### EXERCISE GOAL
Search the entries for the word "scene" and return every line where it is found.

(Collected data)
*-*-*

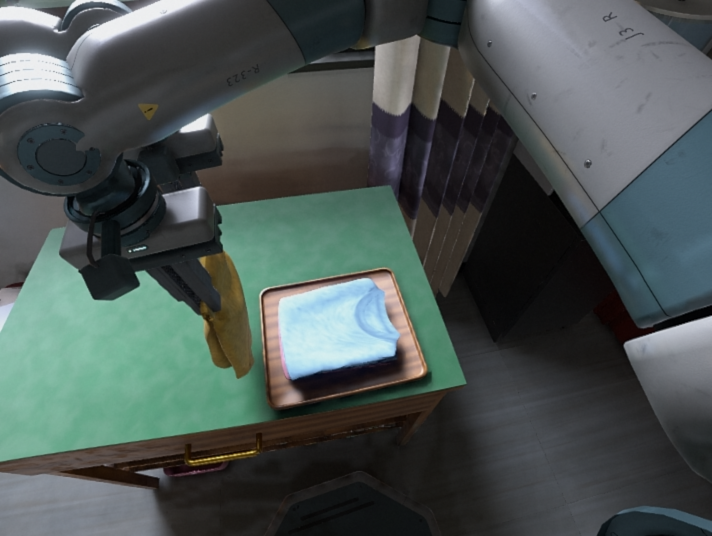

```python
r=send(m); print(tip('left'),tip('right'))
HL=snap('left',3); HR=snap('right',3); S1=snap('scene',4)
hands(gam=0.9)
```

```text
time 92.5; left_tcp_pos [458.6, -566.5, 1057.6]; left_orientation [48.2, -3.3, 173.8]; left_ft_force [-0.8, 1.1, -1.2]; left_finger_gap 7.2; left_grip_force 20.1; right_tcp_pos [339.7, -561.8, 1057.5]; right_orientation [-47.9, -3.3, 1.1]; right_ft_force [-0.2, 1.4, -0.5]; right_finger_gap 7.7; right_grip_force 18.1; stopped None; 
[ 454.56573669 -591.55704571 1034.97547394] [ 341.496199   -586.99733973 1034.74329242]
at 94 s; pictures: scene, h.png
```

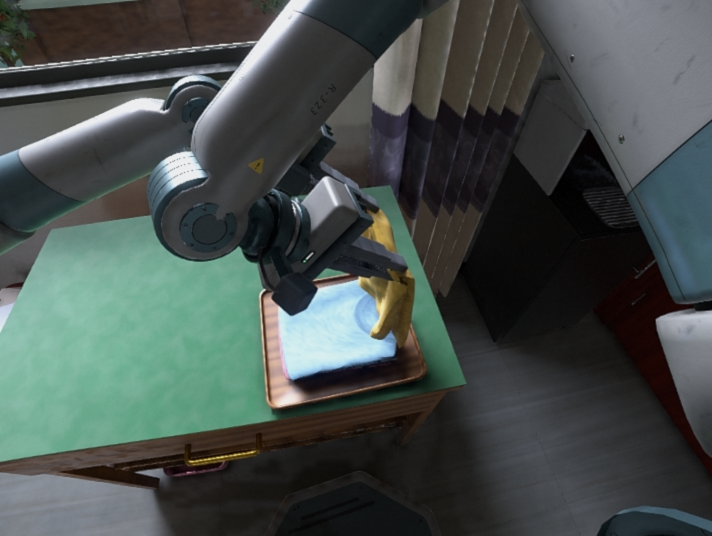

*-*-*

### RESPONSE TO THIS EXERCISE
HL=snap('left',3); HR=snap('right',3); S1=snap('scene',4)
at 94 s; pictures: scene, h.png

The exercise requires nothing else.